Mais les musiciens regardent Rick, le propriétaire du bar - comme chacun sait, l’une des meilleures performances de Bogart, ou du moins la plus mémorable. « Rick », cet homme qui se déclare indifférent à tout, seulement absorbé par ses postures et ses malheurs. Et que fait le Rick apparemment impassible ? Avec un léger signe de tête mesuré indique que oui, l’orchestre peut défier le farfelu chef de police et les euphoriques nazis. Le chef de la police française aux ordres de l’armée d’occupation, roublard opportuniste mais au plus profond de lui, il est mécontent de l’occupation de la France. Au fond de lui, il est également mécontent de la subordination de la France. Et la Marseillaise sonne ; les gens du coin chantent, le militant croit en raison de sa contestation à la force d’occupation, de sa présence d’esprit, de sa conviction et de sa foi en la rédemption du pays. Allons enfants de la patrie ... le jour de gloire est arrivé... [2]

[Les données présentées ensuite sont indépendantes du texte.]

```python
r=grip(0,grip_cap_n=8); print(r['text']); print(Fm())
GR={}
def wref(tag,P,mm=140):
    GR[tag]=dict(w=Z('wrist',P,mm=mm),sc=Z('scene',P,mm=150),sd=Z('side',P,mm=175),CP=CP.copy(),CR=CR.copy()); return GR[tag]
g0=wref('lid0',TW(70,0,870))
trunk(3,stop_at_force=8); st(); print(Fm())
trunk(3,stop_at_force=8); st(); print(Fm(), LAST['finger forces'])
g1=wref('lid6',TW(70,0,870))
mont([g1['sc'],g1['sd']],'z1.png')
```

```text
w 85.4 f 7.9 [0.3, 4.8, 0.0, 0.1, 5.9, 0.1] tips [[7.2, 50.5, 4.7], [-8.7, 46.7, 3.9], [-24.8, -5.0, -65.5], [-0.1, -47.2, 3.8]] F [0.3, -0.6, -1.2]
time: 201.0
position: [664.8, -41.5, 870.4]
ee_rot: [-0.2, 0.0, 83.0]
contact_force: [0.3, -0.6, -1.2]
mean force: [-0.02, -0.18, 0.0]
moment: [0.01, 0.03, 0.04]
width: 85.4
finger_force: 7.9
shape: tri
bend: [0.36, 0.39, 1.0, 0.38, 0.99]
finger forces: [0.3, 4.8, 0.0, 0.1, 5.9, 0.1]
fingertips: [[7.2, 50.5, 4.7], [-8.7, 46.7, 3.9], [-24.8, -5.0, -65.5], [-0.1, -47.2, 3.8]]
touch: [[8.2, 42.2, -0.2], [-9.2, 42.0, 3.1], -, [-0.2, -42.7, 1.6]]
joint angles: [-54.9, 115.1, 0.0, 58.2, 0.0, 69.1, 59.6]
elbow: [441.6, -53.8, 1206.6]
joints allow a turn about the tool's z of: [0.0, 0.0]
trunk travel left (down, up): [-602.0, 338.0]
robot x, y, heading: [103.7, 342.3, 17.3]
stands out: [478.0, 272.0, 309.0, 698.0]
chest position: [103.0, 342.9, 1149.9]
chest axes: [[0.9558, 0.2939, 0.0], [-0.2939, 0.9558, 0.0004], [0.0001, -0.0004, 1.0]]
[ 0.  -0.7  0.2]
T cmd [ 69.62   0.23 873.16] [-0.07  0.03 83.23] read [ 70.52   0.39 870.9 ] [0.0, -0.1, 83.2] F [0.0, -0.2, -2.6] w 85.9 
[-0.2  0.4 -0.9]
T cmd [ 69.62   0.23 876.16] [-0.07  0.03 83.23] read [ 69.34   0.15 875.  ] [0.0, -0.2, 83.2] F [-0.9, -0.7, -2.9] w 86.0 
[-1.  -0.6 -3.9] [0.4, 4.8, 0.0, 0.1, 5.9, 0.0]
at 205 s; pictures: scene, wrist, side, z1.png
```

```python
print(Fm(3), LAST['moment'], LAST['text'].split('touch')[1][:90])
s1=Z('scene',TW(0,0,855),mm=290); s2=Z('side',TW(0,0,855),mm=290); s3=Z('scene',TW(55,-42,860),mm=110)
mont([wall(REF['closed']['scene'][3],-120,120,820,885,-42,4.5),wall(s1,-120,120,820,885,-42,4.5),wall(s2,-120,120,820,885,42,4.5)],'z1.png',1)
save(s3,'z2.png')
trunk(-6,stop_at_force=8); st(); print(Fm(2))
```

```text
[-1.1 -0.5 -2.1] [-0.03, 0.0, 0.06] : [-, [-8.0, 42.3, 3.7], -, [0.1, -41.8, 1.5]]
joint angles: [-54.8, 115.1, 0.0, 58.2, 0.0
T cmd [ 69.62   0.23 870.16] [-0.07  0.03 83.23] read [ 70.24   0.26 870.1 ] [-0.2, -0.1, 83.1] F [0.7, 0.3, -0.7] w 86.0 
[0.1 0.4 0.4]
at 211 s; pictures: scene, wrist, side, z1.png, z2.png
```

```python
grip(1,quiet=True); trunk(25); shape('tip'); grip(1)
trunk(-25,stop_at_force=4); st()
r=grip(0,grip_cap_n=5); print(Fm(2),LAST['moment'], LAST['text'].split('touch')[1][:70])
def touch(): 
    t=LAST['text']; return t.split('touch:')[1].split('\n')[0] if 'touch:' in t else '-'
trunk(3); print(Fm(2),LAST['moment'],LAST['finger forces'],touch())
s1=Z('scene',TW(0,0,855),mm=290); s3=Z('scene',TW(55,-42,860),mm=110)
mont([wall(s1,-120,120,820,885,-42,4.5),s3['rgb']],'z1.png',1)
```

Rick ne fait pas le moindre effort pour s’en octroyer le mérite, cette émotion du jour, il est sur autre chose. Mais quand les patates brûlent, à ce moment culminant où il est impossible d’être au-dessus de la mélée [en français dans le texte], au dessus de tout ce qui est important qui arrive, ce moment qui est défini par un grain de temps infime et fugace, Rick expose sa figure aventureuse enveloppée dans son romantisme subreptice, quelque chose qui ne l’avait jamais quitté. Il a gardé les vertus du résistant éteintes, mises en sourdine. La gloire il l’a laissée au militant, dont le rôle n’était pas seulement naïf ou subalterne. Il est vrai que le militant Lazlo se croyait l’initiateur de toute la scène. Mais les événements s’étaient produits par un signal microscopique de Rick. Cependant, sans le prétendu détonateur agité par le militant, Rick n’aurait pas agi non plus. Une action - celle du mélancolique aventurier déraciné - chevauche l’autre, celle du militant fébrile et convaincu. Les deux ont besoin l’un de l’autre, tout comme ils aimaient la même femme. Les deux étaient un.

C’est que le couple apparemment contradictoire entre aventurier et militant, propagé mais qui n’a pas été inventé par Sartre, reste valable pour penser les questions ardues de la décision politique. Il est vrai que le film Casablanca est une histoire d’amour au service d’une propagande en temps de guerre, mais comme nous le savons, il a mystérieusement transcendé tous ses motifs originels. C’est pourquoi il n’est pas moins vrai que cela soulève la question toujours fondamentale d’une passion intime au milieu d’une conflagration guerrière générale. Alors, quel côté des émotions fondamentales triomphe, mémoire affectueuse ou sacrifice patriotique ? C’est un problème aujourd’hui.

Le mot aventurier n’a pas bonne réputation en politique, c’est lui qui n’apprécie pas les conditions imposées par la réalité historique et qui frole la gratuité de son héroïsme personnel. Il ne faut pas manquer de mentionner son inévitable fardeau péjoratif, puisque l’aventurier est entouré de la modeste renommée de l’opportuniste. Le militant, quant à lui, ne prend pas de mesures inattendues, il est intégré dans une organisation et obtient sa liberté de la nécessité de nouer des relations avec le groupe. La liberté de l’aventurier est plus large, mais il n’en connaît pas l’étendue, car elle doit toujours être mise en contraste avec l’environnement commun, avec la routine des institutions, dont Rick est absent.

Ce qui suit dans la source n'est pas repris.